Sep 3 2012
Banning a university from recruiting non-European Union students creates "an appalling image" of Britain around the world, MPs have heard.
London Metropolitan University was stripped of its highly trusted sponsor status (HTS) last week after the UK Border Agency (UKBA) said university officials failed to monitor students' attendance.
The decision, which removes London Met's right to sponsor students from outside the EU, means it can no longer authorise visas and could leave more than 2,000 undergraduates facing deportation.
The Government defended the move saying many students had no right to be in the country and accused the university of "failing to address serious and systemic failings" identified six months ago.
But Labour MP Jeremy Corbyn has claimed the withdrawal of HTS would deter foreigners from studying in the UK.
He said: "The image around the world is one that is really quite appalling because it suggests that overseas students may well be deported from this country because of a decision made by UKBA for which there is no detail given as to the basis of that decision."
The Islington North MP said the move jeopardised London Met's future and urged ministers to allow current students to finish their courses. He added: "Every university in this country has cause to be concerned by this decision from UKBA."

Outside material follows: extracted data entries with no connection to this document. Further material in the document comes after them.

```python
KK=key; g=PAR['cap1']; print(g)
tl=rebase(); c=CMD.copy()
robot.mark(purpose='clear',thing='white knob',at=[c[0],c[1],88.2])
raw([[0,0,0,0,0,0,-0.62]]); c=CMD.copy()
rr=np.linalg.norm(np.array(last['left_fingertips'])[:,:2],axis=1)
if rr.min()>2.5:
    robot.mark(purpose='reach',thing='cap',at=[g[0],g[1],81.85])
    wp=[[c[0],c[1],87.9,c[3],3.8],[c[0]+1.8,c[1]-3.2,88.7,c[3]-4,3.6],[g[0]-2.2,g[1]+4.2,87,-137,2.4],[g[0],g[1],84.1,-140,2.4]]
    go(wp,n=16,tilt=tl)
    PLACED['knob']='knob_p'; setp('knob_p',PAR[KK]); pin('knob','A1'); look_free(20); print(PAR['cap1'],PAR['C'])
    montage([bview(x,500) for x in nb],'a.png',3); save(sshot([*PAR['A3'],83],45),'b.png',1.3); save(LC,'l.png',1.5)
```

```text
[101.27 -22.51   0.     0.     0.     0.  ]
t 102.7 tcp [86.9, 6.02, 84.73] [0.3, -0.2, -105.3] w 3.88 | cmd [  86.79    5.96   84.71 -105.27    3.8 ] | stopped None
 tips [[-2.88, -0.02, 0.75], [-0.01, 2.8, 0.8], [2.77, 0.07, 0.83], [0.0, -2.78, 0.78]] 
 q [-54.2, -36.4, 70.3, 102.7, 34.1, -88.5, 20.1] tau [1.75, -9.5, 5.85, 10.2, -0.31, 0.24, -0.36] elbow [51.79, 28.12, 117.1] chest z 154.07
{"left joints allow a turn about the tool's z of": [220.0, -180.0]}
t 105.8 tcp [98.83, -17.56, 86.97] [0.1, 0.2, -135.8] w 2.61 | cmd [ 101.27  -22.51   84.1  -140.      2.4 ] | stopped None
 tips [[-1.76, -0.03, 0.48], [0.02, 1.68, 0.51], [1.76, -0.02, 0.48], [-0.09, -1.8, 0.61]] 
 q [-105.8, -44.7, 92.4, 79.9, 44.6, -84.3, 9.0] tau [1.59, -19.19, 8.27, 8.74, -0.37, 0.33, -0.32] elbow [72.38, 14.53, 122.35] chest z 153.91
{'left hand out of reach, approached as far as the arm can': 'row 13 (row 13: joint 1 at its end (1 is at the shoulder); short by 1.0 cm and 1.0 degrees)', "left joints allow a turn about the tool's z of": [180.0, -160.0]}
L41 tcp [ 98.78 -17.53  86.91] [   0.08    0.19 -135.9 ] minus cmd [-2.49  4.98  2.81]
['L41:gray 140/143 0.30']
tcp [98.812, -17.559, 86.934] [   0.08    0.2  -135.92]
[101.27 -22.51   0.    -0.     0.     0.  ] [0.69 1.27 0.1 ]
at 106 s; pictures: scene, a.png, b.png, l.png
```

But, answering an urgent Commons question as MPs returned from the summer recess, Tory immigration minister Damian Green said: "UKBA found systemic failures which meant that London Met had not been able to ensure the appropriate admission and tracking of students from abroad."
Mr Green said allowing London Met to continue awarding visas would have undermined the regime. "Institutions must comply with the rules, whether they sponsor 10, 100 or 1,000 international students. This includes having a system to check that students have the right visas to study in the UK and monitoring the attendance of students," he told MPs.
He said officials would start writing to affected students on October 1, giving them 60 days to leave Britain or find another university to complete their studies.